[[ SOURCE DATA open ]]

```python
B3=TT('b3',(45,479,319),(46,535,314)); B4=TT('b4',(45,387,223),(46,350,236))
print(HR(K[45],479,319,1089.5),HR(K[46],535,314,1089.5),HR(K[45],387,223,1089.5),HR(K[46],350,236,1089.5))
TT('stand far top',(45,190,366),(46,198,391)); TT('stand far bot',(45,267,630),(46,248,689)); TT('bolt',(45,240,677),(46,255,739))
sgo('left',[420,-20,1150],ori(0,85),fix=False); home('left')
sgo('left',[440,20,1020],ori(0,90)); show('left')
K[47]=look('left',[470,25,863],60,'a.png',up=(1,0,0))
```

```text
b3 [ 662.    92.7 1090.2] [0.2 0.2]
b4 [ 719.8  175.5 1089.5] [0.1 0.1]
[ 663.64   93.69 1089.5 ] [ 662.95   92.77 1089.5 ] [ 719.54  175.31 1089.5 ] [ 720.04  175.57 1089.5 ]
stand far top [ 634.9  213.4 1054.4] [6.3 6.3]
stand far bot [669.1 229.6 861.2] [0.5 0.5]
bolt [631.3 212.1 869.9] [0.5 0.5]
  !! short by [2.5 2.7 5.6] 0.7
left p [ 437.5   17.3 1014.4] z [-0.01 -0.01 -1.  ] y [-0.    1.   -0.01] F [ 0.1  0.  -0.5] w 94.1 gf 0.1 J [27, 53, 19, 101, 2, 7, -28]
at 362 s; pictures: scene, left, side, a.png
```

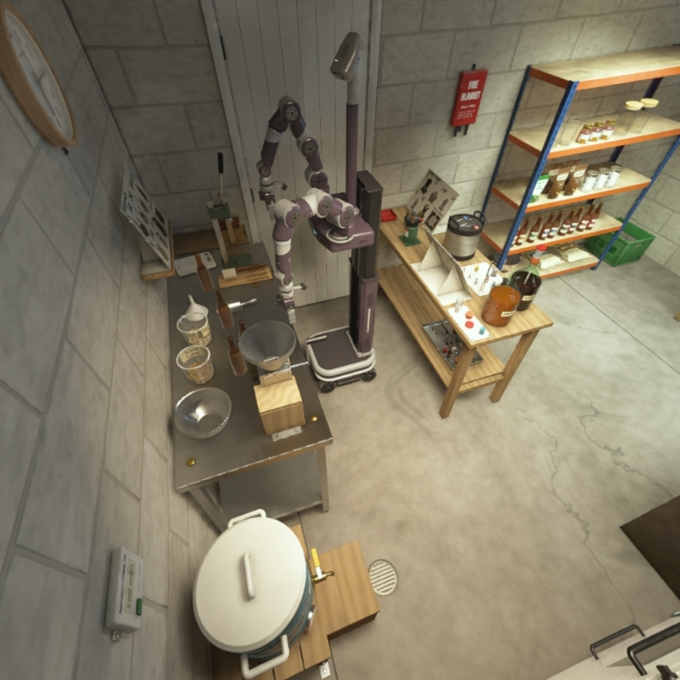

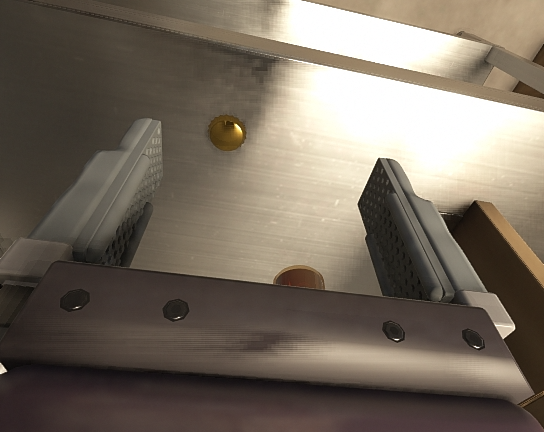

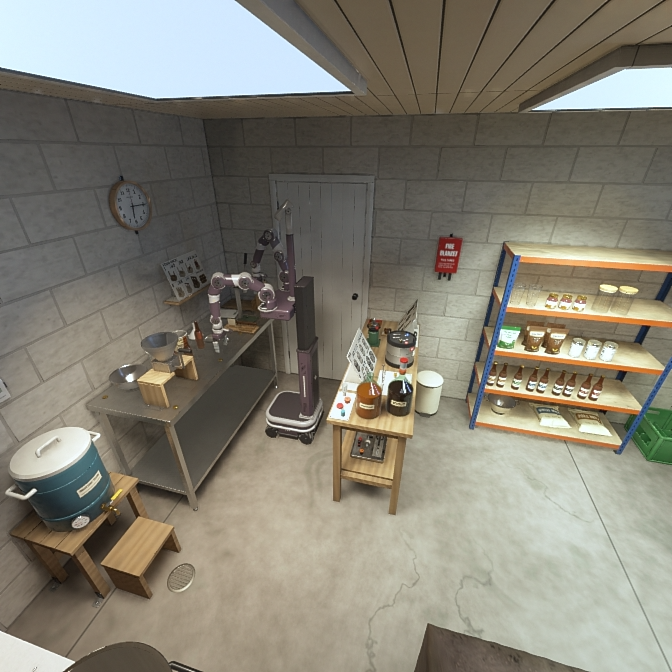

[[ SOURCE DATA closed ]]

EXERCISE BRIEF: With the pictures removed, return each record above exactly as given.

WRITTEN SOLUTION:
```python
B3=TT('b3',(45,479,319),(46,535,314)); B4=TT('b4',(45,387,223),(46,350,236))
print(HR(K[45],479,319,1089.5),HR(K[46],535,314,1089.5),HR(K[45],387,223,1089.5),HR(K[46],350,236,1089.5))
TT('stand far top',(45,190,366),(46,198,391)); TT('stand far bot',(45,267,630),(46,248,689)); TT('bolt',(45,240,677),(46,255,739))
sgo('left',[420,-20,1150],ori(0,85),fix=False); home('left')
sgo('left',[440,20,1020],ori(0,90)); show('left')
K[47]=look('left',[470,25,863],60,'a.png',up=(1,0,0))
```

```text
b3 [ 662.    92.7 1090.2] [0.2 0.2]
b4 [ 719.8  175.5 1089.5] [0.1 0.1]
[ 663.64   93.69 1089.5 ] [ 662.95   92.77 1089.5 ] [ 719.54  175.31 1089.5 ] [ 720.04  175.57 1089.5 ]
stand far top [ 634.9  213.4 1054.4] [6.3 6.3]
stand far bot [669.1 229.6 861.2] [0.5 0.5]
bolt [631.3 212.1 869.9] [0.5 0.5]
  !! short by [2.5 2.7 5.6] 0.7
left p [ 437.5   17.3 1014.4] z [-0.01 -0.01 -1.  ] y [-0.    1.   -0.01] F [ 0.1  0.  -0.5] w 94.1 gf 0.1 J [27, 53, 19, 101, 2, 7, -28]
at 362 s; pictures: scene, left, side, a.png
```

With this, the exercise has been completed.